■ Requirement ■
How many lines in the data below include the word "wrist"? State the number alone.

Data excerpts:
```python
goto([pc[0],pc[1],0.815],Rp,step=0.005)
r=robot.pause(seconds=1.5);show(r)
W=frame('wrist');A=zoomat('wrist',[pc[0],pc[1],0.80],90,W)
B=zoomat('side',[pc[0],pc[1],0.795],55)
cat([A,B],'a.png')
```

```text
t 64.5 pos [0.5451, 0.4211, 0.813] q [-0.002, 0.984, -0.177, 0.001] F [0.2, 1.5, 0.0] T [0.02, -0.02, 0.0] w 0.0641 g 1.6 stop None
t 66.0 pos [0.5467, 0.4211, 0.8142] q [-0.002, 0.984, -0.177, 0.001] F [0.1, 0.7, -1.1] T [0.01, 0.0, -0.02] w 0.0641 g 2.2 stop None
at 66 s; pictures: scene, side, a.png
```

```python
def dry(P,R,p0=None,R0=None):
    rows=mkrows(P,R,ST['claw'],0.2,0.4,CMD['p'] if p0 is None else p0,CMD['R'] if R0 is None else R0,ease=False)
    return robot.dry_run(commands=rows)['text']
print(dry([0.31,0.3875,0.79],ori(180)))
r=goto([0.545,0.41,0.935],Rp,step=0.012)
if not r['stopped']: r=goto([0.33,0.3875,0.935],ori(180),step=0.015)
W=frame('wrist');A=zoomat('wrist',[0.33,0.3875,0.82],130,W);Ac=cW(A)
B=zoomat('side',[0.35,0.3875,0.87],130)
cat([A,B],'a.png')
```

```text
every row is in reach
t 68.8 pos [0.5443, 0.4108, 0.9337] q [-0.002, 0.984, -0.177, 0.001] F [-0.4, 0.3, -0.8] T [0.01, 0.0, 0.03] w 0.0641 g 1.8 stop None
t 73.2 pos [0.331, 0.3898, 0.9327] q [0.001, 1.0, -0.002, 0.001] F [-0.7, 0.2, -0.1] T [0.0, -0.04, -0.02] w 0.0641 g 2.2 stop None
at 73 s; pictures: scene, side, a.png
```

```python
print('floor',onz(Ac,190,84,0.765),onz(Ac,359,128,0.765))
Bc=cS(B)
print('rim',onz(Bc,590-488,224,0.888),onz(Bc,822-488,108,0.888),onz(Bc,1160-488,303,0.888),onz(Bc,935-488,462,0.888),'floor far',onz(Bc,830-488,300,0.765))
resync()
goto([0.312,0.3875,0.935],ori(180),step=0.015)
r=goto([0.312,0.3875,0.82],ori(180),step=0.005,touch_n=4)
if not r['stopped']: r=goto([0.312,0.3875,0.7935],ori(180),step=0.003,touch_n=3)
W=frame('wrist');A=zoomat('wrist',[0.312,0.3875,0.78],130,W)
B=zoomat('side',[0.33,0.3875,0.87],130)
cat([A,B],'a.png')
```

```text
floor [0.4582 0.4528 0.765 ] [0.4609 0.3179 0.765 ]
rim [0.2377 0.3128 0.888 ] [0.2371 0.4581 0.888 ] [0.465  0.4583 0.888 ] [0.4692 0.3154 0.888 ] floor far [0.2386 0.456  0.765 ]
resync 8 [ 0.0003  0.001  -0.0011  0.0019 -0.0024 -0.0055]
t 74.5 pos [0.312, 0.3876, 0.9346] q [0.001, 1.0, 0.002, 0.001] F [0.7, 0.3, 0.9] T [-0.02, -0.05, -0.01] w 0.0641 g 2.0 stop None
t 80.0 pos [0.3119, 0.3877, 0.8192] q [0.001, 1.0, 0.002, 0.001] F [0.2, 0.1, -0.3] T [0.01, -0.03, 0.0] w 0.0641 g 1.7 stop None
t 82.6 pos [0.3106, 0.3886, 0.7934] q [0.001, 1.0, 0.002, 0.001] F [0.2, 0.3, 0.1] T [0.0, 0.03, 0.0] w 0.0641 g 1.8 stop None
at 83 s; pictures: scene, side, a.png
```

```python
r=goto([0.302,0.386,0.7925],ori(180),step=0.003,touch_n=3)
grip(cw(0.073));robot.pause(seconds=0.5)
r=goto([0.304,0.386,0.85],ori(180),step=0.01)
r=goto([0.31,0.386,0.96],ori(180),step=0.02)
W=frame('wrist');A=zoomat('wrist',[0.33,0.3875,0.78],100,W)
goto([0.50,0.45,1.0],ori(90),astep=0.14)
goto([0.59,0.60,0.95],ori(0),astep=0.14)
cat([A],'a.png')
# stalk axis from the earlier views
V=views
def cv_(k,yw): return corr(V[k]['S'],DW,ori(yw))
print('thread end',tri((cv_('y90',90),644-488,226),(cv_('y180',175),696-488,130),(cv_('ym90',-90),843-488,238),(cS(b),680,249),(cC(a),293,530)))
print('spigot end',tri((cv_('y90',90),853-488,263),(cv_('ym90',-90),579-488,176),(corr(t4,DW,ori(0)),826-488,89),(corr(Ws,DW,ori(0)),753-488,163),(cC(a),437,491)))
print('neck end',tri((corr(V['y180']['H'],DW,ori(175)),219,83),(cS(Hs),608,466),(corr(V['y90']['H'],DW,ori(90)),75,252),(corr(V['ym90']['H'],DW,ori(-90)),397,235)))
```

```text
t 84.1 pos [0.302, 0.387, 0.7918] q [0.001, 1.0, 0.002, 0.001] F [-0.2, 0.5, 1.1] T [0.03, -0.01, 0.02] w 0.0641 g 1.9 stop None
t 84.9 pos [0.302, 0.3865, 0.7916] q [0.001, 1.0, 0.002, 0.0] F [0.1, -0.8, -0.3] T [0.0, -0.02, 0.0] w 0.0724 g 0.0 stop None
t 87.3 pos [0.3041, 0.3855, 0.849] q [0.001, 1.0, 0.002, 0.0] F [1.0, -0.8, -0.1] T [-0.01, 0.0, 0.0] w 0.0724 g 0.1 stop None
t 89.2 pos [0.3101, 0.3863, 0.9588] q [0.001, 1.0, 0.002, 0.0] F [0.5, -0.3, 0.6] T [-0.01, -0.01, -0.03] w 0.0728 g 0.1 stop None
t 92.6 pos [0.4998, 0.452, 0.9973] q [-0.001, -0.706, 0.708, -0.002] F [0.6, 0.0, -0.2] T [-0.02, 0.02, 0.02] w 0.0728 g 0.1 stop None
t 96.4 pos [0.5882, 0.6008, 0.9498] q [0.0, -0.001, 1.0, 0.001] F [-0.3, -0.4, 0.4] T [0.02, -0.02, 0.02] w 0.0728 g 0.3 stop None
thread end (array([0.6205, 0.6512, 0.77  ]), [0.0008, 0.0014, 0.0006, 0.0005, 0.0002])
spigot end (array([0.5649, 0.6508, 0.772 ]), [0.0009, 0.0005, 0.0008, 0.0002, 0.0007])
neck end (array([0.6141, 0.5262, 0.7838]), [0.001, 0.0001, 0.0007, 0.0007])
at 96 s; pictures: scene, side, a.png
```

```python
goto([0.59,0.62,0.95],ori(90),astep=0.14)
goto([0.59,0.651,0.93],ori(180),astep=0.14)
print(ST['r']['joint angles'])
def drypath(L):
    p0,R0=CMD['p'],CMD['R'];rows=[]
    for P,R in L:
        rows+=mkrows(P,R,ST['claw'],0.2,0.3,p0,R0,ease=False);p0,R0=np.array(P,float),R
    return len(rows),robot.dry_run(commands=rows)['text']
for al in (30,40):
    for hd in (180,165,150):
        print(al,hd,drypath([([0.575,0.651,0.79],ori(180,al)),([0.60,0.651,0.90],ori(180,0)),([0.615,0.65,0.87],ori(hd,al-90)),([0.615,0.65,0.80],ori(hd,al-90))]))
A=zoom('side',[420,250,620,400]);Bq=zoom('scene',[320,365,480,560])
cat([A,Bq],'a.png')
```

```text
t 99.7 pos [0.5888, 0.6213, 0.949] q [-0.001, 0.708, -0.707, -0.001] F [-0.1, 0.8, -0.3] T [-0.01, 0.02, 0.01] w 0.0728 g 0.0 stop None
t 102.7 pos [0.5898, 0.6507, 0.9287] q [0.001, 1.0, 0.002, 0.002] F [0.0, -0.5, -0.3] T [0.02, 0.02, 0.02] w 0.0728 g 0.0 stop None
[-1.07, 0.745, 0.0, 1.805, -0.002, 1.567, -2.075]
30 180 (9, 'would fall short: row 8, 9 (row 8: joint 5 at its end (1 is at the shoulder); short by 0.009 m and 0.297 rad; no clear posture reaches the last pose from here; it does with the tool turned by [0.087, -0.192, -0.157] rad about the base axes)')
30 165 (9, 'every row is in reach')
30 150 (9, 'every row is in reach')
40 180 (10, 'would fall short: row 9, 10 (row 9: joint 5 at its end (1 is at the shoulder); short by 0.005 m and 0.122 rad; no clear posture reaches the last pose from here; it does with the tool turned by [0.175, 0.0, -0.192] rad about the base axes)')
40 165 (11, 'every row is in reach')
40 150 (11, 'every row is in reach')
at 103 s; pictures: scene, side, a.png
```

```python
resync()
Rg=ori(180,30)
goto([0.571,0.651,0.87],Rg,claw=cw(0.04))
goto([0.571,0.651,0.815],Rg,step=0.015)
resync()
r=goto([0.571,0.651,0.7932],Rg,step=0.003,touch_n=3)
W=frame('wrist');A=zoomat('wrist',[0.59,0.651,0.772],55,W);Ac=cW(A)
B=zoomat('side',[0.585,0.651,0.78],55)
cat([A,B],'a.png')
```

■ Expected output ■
5